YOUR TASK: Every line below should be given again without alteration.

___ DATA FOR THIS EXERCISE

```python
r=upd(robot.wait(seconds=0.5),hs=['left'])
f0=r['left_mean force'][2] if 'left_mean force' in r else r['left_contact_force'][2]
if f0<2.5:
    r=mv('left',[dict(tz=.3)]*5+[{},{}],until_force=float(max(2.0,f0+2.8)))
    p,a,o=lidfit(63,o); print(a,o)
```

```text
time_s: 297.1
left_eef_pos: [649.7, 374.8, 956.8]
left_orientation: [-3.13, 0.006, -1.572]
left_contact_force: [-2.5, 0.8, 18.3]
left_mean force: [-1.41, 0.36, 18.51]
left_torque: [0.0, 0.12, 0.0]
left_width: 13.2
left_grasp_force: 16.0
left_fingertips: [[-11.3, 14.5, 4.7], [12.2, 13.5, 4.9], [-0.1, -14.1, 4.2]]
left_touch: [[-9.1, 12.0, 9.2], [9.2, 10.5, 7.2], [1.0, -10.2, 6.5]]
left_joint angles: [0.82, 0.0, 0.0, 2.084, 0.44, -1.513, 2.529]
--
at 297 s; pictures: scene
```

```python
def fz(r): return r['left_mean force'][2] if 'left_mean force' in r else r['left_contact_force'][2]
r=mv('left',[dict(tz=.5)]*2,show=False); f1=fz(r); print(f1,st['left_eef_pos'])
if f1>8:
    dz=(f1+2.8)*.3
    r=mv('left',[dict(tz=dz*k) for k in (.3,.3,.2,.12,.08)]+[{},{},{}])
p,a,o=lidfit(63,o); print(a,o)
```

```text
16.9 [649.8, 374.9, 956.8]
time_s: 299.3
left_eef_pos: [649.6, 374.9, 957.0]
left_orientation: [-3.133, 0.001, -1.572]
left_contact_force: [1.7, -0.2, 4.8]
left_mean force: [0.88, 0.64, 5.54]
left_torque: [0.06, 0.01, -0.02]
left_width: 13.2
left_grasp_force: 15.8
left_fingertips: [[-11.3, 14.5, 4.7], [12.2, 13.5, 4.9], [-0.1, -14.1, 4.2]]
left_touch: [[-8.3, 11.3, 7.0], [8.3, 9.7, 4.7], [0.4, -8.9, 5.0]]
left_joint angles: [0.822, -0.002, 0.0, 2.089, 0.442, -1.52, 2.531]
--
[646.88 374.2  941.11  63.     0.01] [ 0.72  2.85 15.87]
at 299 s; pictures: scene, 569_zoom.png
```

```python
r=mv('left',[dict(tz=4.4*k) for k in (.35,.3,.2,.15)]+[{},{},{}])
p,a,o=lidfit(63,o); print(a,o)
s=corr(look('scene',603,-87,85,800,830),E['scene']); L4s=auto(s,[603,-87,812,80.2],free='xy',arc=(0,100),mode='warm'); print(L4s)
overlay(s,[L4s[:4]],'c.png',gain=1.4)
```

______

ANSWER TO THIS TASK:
```python
r=upd(robot.wait(seconds=0.5),hs=['left'])
f0=r['left_mean force'][2] if 'left_mean force' in r else r['left_contact_force'][2]
if f0<2.5:
    r=mv('left',[dict(tz=.3)]*5+[{},{}],until_force=float(max(2.0,f0+2.8)))
    p,a,o=lidfit(63,o); print(a,o)
```

```text
time_s: 297.1
left_eef_pos: [649.7, 374.8, 956.8]
left_orientation: [-3.13, 0.006, -1.572]
left_contact_force: [-2.5, 0.8, 18.3]
left_mean force: [-1.41, 0.36, 18.51]
left_torque: [0.0, 0.12, 0.0]
left_width: 13.2
left_grasp_force: 16.0
left_fingertips: [[-11.3, 14.5, 4.7], [12.2, 13.5, 4.9], [-0.1, -14.1, 4.2]]
left_touch: [[-9.1, 12.0, 9.2], [9.2, 10.5, 7.2], [1.0, -10.2, 6.5]]
left_joint angles: [0.82, 0.0, 0.0, 2.084, 0.44, -1.513, 2.529]
--
at 297 s; pictures: scene
```

```python
def fz(r): return r['left_mean force'][2] if 'left_mean force' in r else r['left_contact_force'][2]
r=mv('left',[dict(tz=.5)]*2,show=False); f1=fz(r); print(f1,st['left_eef_pos'])
if f1>8:
    dz=(f1+2.8)*.3
    r=mv('left',[dict(tz=dz*k) for k in (.3,.3,.2,.12,.08)]+[{},{},{}])
p,a,o=lidfit(63,o); print(a,o)
```

```text
16.9 [649.8, 374.9, 956.8]
time_s: 299.3
left_eef_pos: [649.6, 374.9, 957.0]
left_orientation: [-3.133, 0.001, -1.572]
left_contact_force: [1.7, -0.2, 4.8]
left_mean force: [0.88, 0.64, 5.54]
left_torque: [0.06, 0.01, -0.02]
left_width: 13.2
left_grasp_force: 15.8
left_fingertips: [[-11.3, 14.5, 4.7], [12.2, 13.5, 4.9], [-0.1, -14.1, 4.2]]
left_touch: [[-8.3, 11.3, 7.0], [8.3, 9.7, 4.7], [0.4, -8.9, 5.0]]
left_joint angles: [0.822, -0.002, 0.0, 2.089, 0.442, -1.52, 2.531]
--
[646.88 374.2  941.11  63.     0.01] [ 0.72  2.85 15.87]
at 299 s; pictures: scene, 569_zoom.png
```

```python
r=mv('left',[dict(tz=4.4*k) for k in (.35,.3,.2,.15)]+[{},{},{}])
p,a,o=lidfit(63,o); print(a,o)
s=corr(look('scene',603,-87,85,800,830),E['scene']); L4s=auto(s,[603,-87,812,80.2],free='xy',arc=(0,100),mode='warm'); print(L4s)
overlay(s,[L4s[:4]],'c.png',gain=1.4)
```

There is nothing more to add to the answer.